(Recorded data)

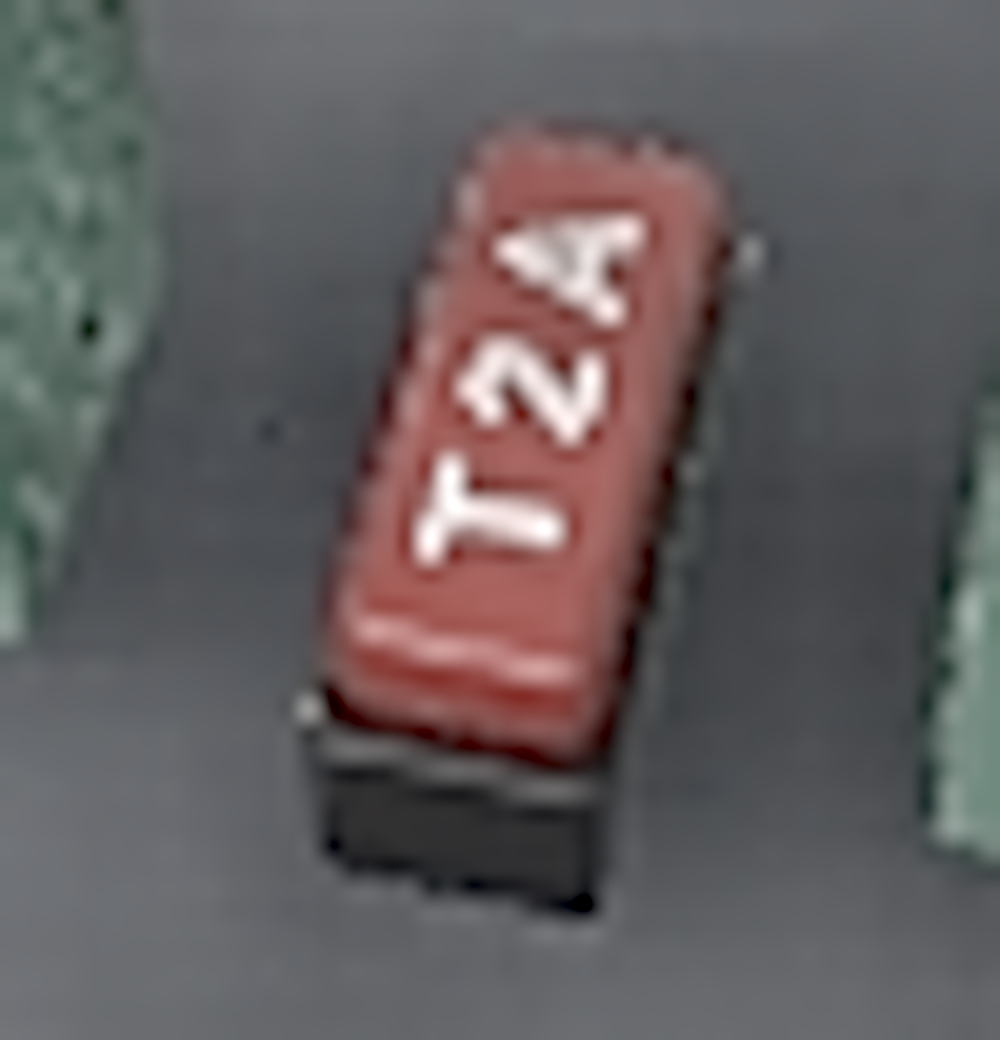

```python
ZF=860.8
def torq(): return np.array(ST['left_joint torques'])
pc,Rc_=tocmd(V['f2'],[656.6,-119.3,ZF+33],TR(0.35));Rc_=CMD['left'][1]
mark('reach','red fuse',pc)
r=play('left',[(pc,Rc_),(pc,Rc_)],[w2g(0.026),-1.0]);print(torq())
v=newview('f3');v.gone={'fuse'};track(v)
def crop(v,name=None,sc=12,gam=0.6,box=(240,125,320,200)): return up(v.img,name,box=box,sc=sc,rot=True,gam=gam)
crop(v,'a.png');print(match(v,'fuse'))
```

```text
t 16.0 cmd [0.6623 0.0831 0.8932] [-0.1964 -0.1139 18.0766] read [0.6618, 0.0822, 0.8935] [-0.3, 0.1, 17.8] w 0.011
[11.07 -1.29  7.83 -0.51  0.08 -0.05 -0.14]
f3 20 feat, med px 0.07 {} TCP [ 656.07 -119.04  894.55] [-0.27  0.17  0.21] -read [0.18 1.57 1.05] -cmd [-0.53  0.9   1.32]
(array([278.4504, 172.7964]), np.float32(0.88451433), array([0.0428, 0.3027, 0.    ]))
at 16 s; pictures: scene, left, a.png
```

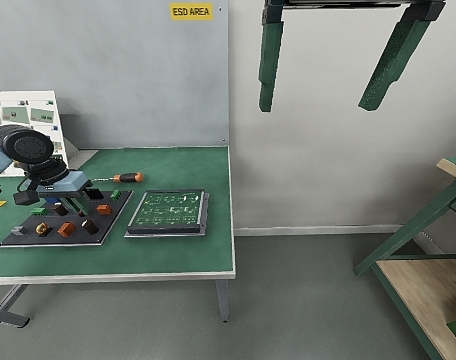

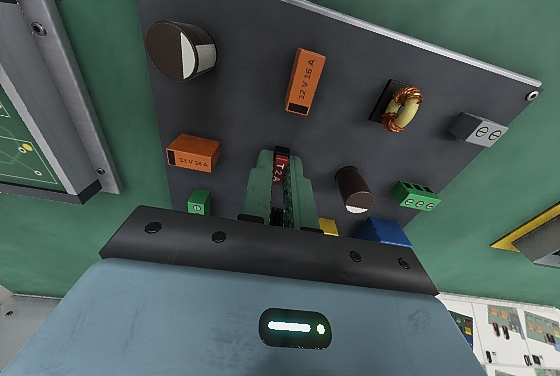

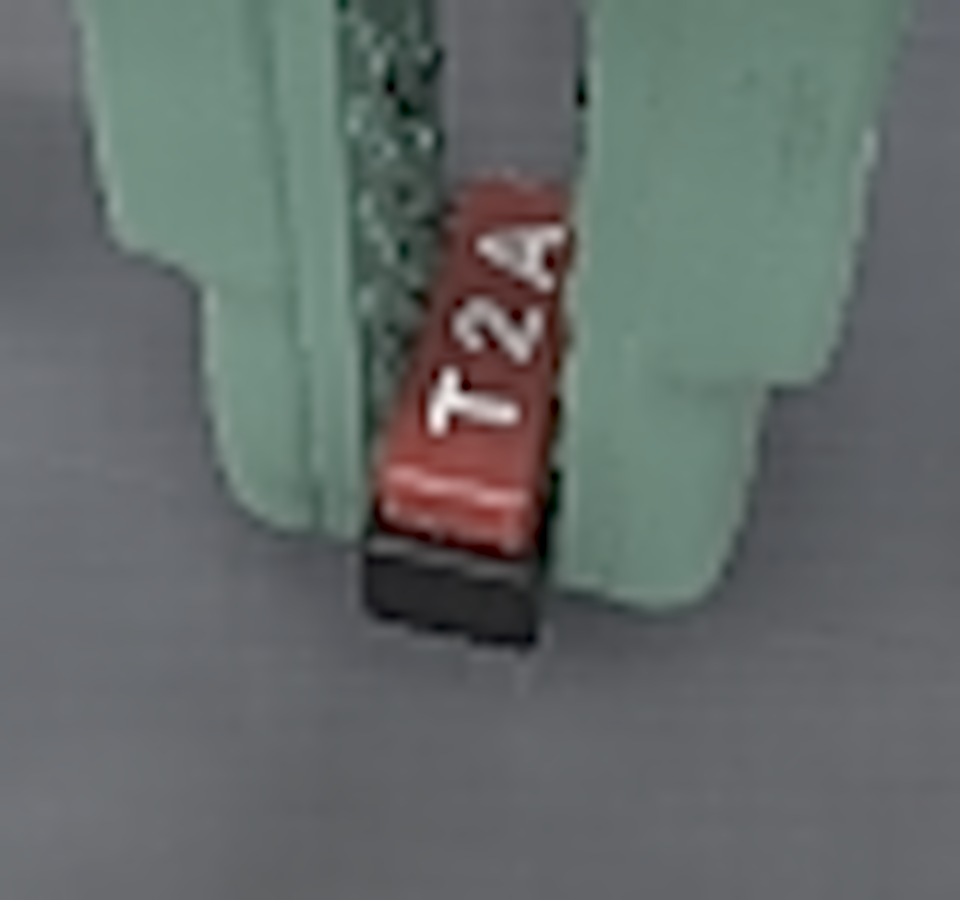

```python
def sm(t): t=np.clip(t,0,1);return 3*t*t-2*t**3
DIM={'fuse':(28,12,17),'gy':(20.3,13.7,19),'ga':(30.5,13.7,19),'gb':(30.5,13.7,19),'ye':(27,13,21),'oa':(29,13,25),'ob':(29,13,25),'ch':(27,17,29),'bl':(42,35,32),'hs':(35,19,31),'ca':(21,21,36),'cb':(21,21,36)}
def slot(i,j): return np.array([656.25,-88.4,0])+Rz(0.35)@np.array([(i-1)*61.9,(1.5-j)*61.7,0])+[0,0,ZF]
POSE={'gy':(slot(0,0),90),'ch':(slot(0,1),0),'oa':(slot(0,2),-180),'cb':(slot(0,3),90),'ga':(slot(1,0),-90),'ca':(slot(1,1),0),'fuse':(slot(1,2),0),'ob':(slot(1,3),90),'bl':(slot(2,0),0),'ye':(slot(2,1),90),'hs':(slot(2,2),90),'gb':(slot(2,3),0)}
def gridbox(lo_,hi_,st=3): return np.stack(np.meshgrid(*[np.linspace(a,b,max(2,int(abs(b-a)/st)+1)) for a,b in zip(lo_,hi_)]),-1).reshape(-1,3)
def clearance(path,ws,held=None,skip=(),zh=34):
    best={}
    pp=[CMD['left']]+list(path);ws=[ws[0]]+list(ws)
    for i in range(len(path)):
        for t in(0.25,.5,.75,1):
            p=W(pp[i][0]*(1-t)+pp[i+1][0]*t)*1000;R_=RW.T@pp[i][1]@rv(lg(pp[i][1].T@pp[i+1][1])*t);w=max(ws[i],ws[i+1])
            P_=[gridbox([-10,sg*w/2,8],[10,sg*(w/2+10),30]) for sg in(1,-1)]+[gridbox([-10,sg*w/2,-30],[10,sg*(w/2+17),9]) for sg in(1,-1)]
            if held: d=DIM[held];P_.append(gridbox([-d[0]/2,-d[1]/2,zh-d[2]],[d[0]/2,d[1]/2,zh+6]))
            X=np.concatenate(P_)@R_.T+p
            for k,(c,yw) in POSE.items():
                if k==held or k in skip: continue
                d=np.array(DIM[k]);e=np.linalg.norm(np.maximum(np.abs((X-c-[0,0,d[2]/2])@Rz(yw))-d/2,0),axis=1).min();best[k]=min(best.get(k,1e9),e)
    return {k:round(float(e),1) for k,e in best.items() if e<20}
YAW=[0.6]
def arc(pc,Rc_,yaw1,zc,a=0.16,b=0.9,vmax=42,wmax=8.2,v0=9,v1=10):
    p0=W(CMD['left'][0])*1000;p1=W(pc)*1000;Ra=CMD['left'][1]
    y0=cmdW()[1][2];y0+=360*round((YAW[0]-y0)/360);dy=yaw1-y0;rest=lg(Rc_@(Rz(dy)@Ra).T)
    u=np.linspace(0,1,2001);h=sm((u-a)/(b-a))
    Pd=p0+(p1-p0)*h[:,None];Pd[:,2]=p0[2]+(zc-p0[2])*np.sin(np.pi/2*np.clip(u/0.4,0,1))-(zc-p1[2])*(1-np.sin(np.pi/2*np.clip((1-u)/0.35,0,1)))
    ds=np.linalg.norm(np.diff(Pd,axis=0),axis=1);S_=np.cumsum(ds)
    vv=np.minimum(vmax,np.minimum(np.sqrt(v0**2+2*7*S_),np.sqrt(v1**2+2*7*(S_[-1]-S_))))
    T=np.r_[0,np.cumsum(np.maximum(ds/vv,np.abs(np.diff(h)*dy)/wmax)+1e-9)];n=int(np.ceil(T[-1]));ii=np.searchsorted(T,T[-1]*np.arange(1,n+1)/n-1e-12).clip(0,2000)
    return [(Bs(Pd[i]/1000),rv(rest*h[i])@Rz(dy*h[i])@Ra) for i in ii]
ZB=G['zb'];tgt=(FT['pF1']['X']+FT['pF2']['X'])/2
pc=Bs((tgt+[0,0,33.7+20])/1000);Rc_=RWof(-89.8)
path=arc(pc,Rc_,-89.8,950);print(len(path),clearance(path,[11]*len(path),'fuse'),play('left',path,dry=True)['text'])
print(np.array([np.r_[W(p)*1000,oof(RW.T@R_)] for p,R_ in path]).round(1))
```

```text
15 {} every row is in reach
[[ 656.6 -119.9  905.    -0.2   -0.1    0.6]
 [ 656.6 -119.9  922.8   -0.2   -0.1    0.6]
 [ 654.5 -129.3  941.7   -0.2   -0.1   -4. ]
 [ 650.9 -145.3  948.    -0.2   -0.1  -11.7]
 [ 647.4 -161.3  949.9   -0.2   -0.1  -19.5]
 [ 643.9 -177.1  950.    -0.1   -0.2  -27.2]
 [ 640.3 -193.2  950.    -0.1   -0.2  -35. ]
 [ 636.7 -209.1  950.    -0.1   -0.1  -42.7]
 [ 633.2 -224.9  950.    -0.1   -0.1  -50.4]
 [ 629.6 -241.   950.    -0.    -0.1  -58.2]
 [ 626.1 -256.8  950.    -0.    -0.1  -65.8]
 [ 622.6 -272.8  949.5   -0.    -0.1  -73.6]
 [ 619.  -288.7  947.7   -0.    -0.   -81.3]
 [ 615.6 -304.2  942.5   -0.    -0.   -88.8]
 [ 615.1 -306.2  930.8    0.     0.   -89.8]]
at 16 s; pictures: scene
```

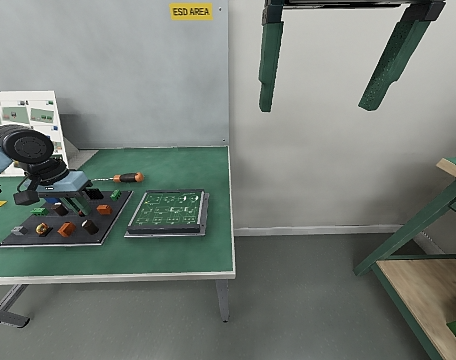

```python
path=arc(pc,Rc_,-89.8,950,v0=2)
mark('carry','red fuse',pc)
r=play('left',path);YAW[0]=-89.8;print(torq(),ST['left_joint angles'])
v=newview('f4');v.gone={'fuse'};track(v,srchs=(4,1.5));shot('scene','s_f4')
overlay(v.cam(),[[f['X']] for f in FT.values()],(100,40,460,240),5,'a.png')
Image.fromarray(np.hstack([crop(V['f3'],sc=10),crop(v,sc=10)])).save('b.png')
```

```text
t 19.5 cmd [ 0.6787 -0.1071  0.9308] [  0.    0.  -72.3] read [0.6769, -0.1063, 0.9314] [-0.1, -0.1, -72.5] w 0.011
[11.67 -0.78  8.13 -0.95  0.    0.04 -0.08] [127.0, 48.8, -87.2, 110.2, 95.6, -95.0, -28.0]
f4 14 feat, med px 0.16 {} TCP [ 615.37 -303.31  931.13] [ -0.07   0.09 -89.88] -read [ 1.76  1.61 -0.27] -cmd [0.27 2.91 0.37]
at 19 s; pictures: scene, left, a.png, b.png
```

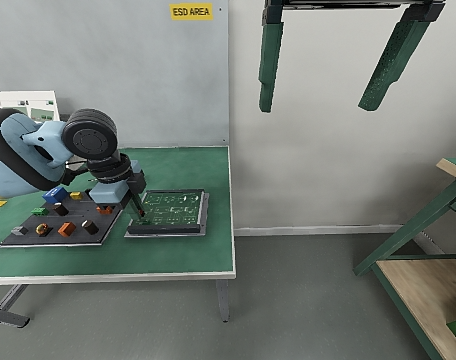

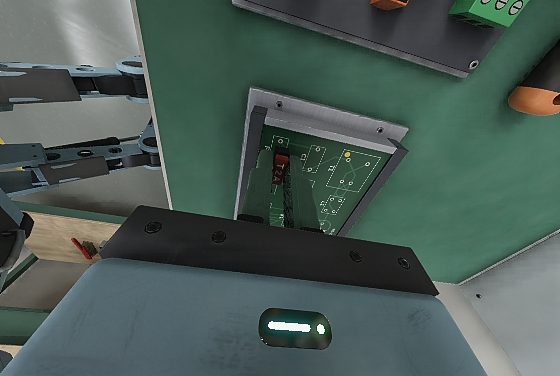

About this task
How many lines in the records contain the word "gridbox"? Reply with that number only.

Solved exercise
3